As a good OO programmer that I hopefully am I prefer to implement against
interfaces rather than classes. This is especially useful when it comes to
multiple inheritance which is as you know an issue and not supported in
languages as Java or C# - for good reasons.

I have an object graph I want to persist using the XML serialization
features of the .NET framework. The interface/class hierarchy of my business
model resembles the following example that I extracted from the UML
specification:


ownedElements * ----------------
|------------>| ModelElement |
| ----------------
| ^ ^
| | |
| ---------- -----------
| | |
| ------------- ------------------------
|-<>| Namespace | | GeneralizableElement |
------------- ------------------------
^ ^
| |
--------- -----------
| |
---------
| Class |
---------

Since multiple inheritance is no problem with interfaces I can easily create
an interface hierarchy that corresponds to the business model above. (I
prefix interface names with the letter 'I'.)

For each of the iterfaces I have an implementing class that additionally
inherits from (extends) the implementing class of the parent interface.

Example:

IModelElement
^ ^
| |
| -----------------------
| |
| IGeneralizableElement
| ^
| |
ModelElementImpl |
^ |
| |
----------------------- |
| |
GeneralizableElementImpl

For the multiple inheritance case I decided that the Namespace features of
Class are less important than the features of GeneralizableElement.
ClassImpl therefore extends GeneralizableElementImpl. The features of
Namespace (e.g., the list of owned ModelElements) are realized by
aggregation and delegation. That is, ClassImpl has an aggregate association
to NamespaceImpl (essentially a role class). Each feature of INamespace
(properties as well as operations) is implemented by delegating the call to
the NamespaceImpl instance.

The ownedElements of Namespace are implemented as a collection of
IModelElement (the interface!) since beneath Classes there is a number of
other children of ModelElement that can be owned by a Namespace.

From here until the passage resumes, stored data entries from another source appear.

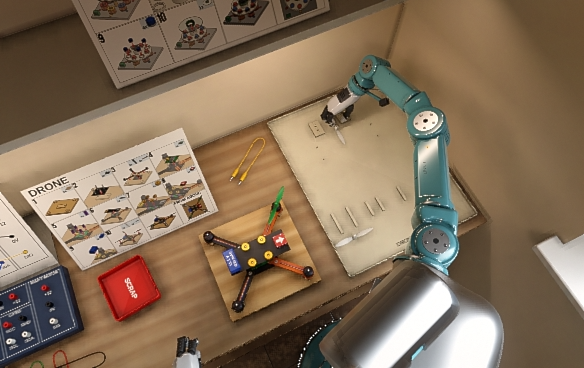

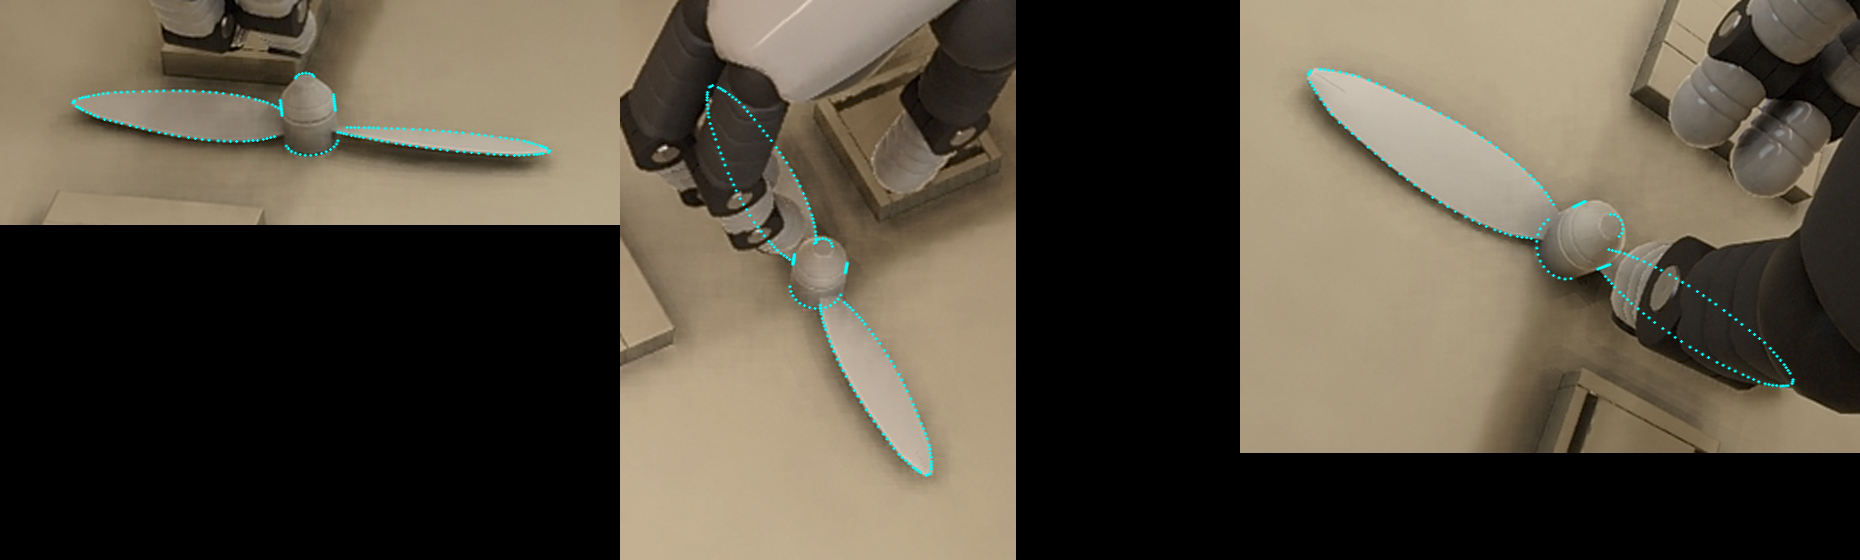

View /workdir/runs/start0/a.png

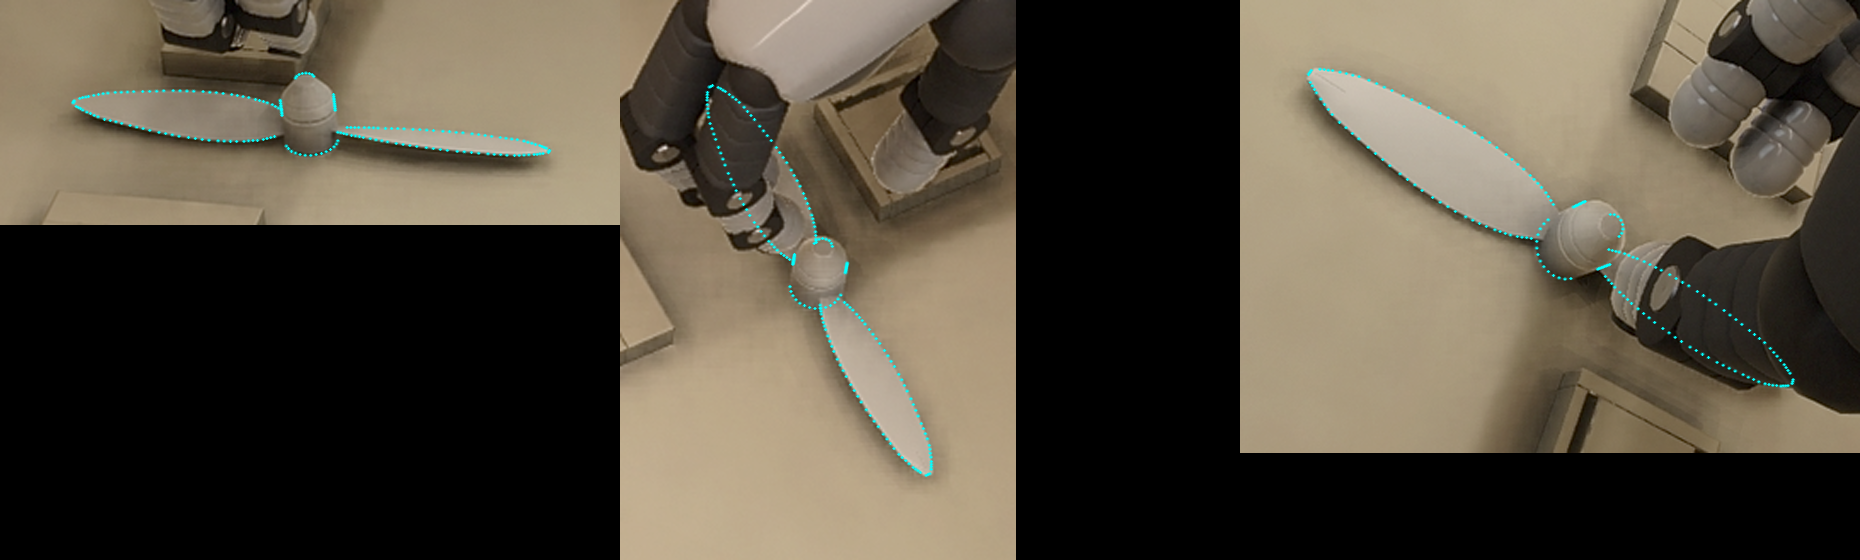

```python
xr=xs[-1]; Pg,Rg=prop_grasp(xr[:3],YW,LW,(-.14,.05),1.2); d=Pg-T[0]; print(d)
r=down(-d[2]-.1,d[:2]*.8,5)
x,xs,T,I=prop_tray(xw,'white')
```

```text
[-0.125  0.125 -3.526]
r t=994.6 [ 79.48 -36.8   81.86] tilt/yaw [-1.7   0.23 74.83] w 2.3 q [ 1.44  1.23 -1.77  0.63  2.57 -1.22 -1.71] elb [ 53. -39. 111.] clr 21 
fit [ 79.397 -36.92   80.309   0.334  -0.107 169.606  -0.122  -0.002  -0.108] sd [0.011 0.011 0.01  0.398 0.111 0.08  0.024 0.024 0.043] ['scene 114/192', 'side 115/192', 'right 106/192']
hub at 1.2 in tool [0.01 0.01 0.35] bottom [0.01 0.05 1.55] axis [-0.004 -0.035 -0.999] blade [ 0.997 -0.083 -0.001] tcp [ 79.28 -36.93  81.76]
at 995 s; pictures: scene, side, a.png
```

So far nothing special - this is a widely used design pattern.
The problem is when I try to serialize the root object (an instance of
ModelElement) I get an exception at runtime because the SoapSerializer fails
to serialize interfaces. This is documented flaw but I am sure somehow I can
get around it - I only don't now how.

Do you?

Thank you in advance

Daniel Faensen
Nov 11 '05 #1
2 10736
Daniel,

I am assuming you are talking about the XmlSerializer, since there is no
such thing as a SoapSerializer in the .NET Framework.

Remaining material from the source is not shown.